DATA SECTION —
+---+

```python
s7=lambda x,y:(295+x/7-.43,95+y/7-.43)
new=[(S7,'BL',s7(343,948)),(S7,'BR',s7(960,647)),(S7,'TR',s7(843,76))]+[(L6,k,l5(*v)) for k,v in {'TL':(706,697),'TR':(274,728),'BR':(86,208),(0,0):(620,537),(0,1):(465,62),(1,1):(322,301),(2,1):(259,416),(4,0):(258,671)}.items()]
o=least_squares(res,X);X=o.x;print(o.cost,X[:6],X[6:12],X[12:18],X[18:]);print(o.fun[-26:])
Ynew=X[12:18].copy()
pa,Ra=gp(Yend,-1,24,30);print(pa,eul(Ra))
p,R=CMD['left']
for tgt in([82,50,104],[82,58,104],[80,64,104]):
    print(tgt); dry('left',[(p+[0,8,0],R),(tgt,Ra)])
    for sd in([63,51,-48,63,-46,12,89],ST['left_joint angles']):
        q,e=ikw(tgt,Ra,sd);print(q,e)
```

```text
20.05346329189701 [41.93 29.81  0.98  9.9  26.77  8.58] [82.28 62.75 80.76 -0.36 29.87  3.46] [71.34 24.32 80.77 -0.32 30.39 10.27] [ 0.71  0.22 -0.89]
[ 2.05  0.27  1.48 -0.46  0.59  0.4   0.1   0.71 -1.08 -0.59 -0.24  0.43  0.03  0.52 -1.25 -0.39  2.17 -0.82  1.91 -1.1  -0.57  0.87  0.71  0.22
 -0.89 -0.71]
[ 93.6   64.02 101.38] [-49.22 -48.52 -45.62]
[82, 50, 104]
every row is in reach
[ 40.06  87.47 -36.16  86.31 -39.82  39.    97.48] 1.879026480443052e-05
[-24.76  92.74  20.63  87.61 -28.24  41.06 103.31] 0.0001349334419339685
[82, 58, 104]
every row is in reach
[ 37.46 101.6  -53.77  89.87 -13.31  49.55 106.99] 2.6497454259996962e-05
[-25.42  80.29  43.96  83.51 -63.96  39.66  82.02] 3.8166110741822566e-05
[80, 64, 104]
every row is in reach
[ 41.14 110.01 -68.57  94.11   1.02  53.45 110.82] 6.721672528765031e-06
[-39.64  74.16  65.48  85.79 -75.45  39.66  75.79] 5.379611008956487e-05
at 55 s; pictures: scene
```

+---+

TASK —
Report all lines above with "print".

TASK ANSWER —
o=least_squares(res,X);X=o.x;print(o.cost,X[:6],X[6:12],X[12:18],X[18:]);print(o.fun[-26:])
pa,Ra=gp(Yend,-1,24,30);print(pa,eul(Ra))
    print(tgt); dry('left',[(p+[0,8,0],R),(tgt,Ra)])
        q,e=ikw(tgt,Ra,sd);print(q,e)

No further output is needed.